Every Hunt Was a Lesson: Carrying Ted Turner’s Legacy Forward
I was just a 21-year-old kid who loved the outdoors and bird dogs when I first started working for Ted Turner.
The day I met him, he told me he had lost a billion dollars that day. I told him I could help him look for it. I was pretty clueless back then, but I was fortunate to step into something far bigger than I could have understood at the time.
What I witnessed over the years was Ted falling in love with the natural world and these western landscapes in a way that was contagious to everyone around him. His curiosity was endless. His love for the land and every living thing on it was almost tangible.
People knew Ted as a businessman, but out here he was like a kid, soaking up every detail he could find. We spent decades pursuing the birds he loved so much, and every outing became part biology lesson, part ecology lesson, part history lesson, and part leadership lesson.
Behind it all was a philosophy that shaped not only the land, but the culture of our work:
Make it better without detracting from the whole.
Ted believed stewardship showed up in the details. Some days we spent as much time picking up trash as we did hunting birds, especially in those early years. We would fill garbage cans because he always made time to show he cared about the little things.
And he was right.
The little things add up. They become the foundation of the big things.
That same mindset helped shape the experience we offer guests today through Turner Ranch Outfitting and Ted Turner Reserves. Ted loved bringing people to these landscapes to hunt, explore, learn, and connect with something larger than themselves. Long before people talked about experiential travel or conservation tourism, he understood that time spent outdoors could educate people, restore them, and inspire them to care more deeply about the natural world.
That became our brand of hospitality. It was fun, educational, and good for the soul.
Ted was also deeply present. He paid attention. He listened. He cared.
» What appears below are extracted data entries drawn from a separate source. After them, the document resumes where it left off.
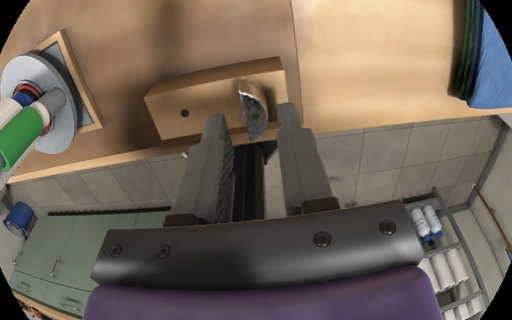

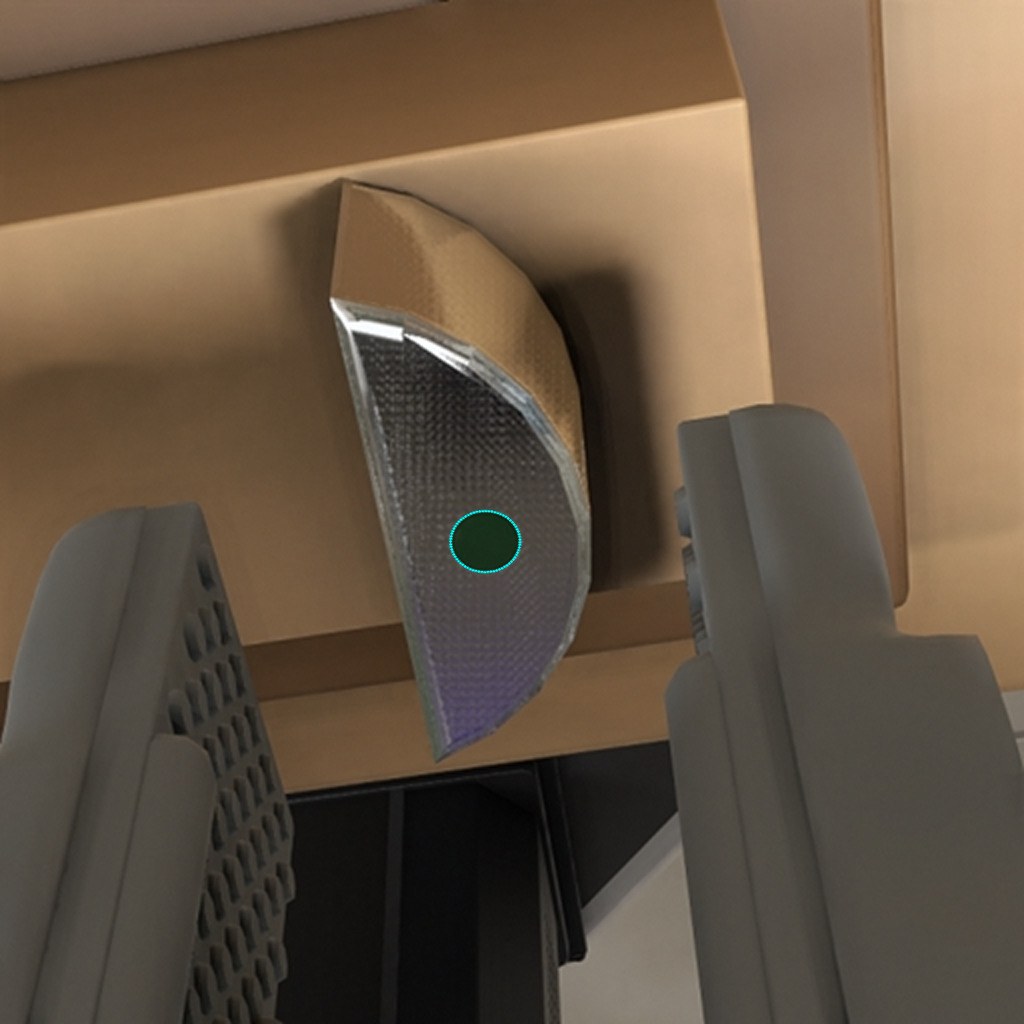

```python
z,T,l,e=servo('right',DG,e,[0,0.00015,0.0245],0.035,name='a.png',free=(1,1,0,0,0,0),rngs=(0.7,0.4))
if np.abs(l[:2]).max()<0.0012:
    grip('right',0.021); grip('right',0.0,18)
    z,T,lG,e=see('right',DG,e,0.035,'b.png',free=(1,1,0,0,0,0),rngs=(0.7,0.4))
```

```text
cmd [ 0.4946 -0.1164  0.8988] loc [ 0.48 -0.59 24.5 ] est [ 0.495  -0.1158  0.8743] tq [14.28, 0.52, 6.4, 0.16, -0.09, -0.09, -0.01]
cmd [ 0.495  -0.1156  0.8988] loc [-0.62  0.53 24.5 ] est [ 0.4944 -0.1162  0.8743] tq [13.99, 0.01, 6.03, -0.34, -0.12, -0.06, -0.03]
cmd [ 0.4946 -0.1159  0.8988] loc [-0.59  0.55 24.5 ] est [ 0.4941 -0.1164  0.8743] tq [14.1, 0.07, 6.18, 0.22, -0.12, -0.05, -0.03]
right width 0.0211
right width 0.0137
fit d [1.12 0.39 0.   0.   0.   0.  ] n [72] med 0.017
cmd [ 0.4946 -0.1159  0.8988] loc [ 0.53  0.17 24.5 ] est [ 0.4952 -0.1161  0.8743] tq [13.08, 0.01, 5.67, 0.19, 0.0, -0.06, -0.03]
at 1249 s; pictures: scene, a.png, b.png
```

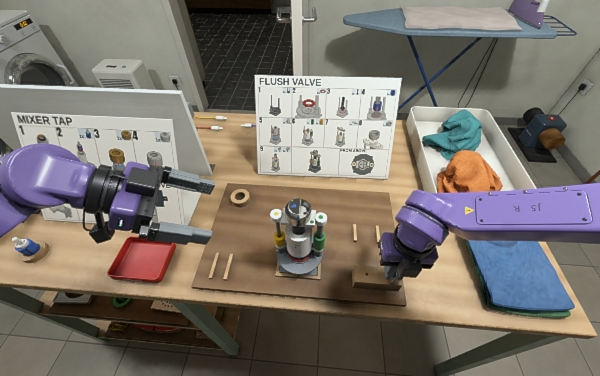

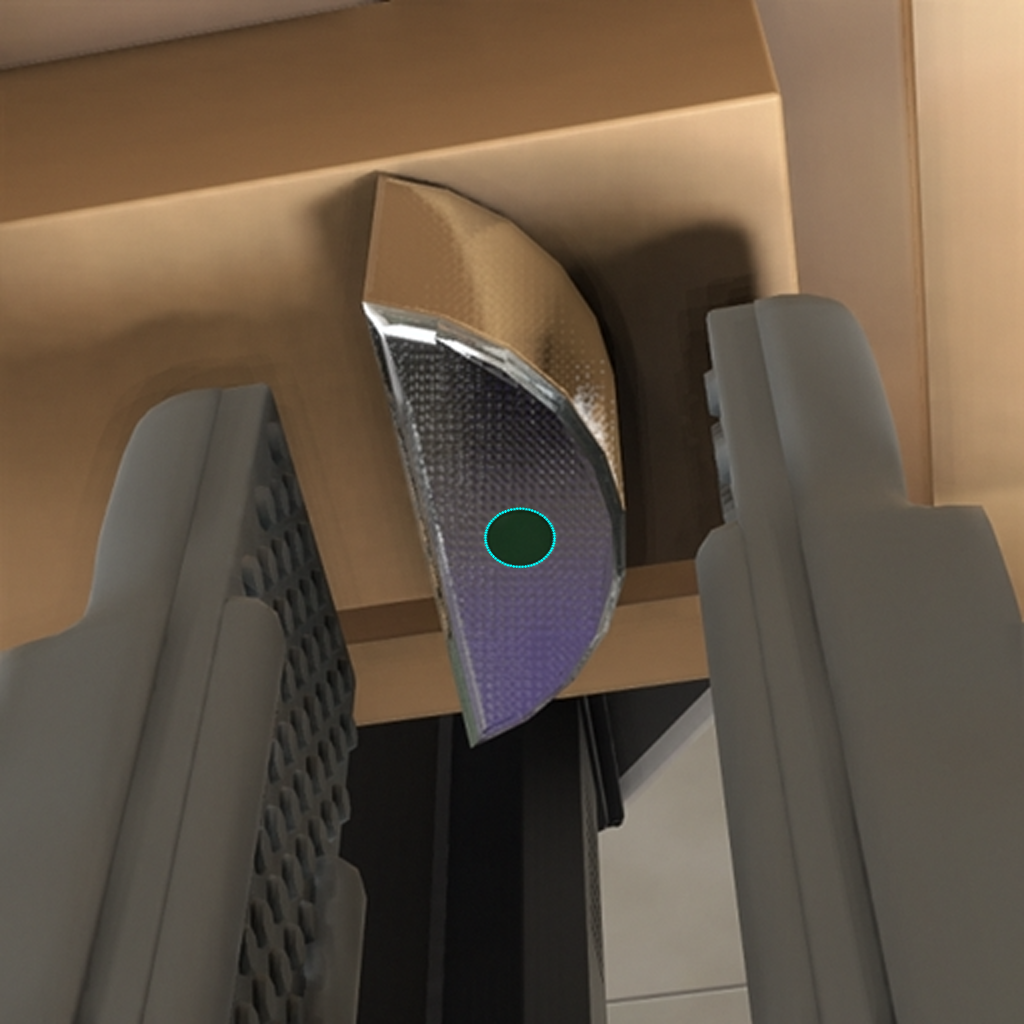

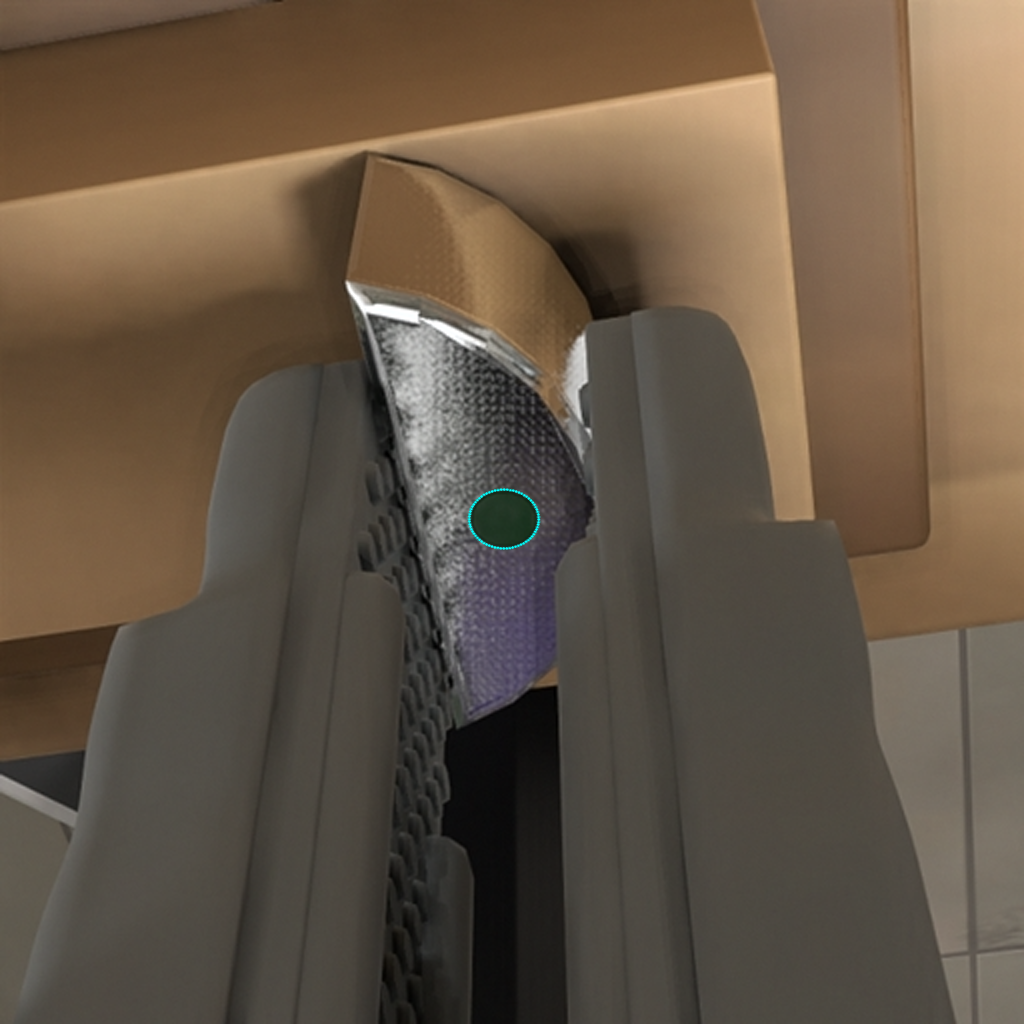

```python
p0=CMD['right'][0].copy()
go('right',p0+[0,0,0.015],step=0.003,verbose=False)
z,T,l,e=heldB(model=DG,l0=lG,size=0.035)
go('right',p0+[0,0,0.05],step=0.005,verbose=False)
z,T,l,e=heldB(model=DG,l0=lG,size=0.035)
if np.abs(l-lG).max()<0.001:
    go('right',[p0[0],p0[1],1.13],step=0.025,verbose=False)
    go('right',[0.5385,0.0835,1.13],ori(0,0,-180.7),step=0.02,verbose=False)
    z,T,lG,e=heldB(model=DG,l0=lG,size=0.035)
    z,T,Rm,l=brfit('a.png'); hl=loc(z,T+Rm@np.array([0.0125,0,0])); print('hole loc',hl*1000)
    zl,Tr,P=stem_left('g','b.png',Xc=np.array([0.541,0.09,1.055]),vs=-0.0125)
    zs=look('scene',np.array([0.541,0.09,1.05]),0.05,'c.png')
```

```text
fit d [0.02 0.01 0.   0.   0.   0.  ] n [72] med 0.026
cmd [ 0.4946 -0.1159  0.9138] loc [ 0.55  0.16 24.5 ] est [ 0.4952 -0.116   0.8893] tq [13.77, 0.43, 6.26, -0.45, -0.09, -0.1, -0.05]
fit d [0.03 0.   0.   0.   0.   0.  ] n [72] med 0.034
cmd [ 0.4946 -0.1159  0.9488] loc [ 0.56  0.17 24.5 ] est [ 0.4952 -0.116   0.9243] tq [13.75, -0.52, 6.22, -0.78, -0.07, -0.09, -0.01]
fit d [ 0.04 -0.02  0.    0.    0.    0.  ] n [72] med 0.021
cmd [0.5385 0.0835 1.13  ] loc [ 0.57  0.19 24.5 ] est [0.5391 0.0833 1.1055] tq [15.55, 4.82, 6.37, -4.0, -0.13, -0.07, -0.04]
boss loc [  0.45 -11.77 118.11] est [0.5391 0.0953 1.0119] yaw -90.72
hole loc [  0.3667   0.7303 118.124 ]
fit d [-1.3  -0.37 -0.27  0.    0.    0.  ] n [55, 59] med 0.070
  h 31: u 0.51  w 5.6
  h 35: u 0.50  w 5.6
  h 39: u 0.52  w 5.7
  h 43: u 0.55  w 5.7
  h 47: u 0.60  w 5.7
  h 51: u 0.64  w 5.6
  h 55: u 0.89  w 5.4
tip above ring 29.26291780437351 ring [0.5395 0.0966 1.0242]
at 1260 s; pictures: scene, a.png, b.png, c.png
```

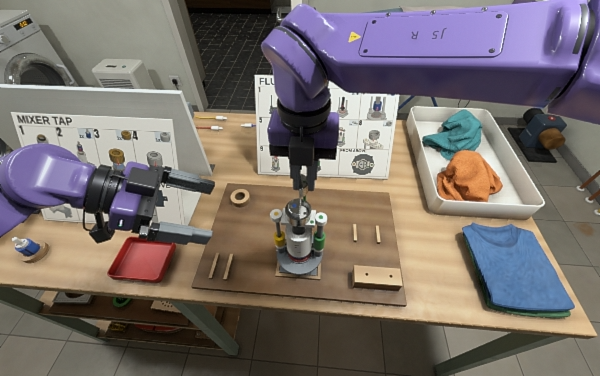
He was a man you never wanted to disappoint because he made you feel like you were part of something meaningful and shared.
One piece of advice has stayed with me throughout my career. Years ago, Tom Waddell, longtime manager at Armendaris, told me that if I made every career decision as if Ted were sitting right next to me, I would most likely be making the right decision.
I think about that often.
Ted’s legacy is not only found in the landscapes he helped protect, the wildlife that returned, or the hospitality experiences he shaped. It lives on in the responsibility all of us carry forward today.
As leaders, outdoorsmen, conservationists, and stewards of these places, our obligation to the land comes from the same courage and loyalty Ted showed throughout his life.
That is the legacy we continue to honor every day.
About the Author
Mike Mader is the Hunt Manager of Turner Ranch Outfitting, offering premier hunting with conservation at its core throughout the western and midwestern United States. Mader began his career 25 years ago managing and guiding Ted Turner's western bird hunting operations. Today, he focuses on the organization's New Mexico properties, including the 156,000-acre Ladder and 360,000-acre Armendaris.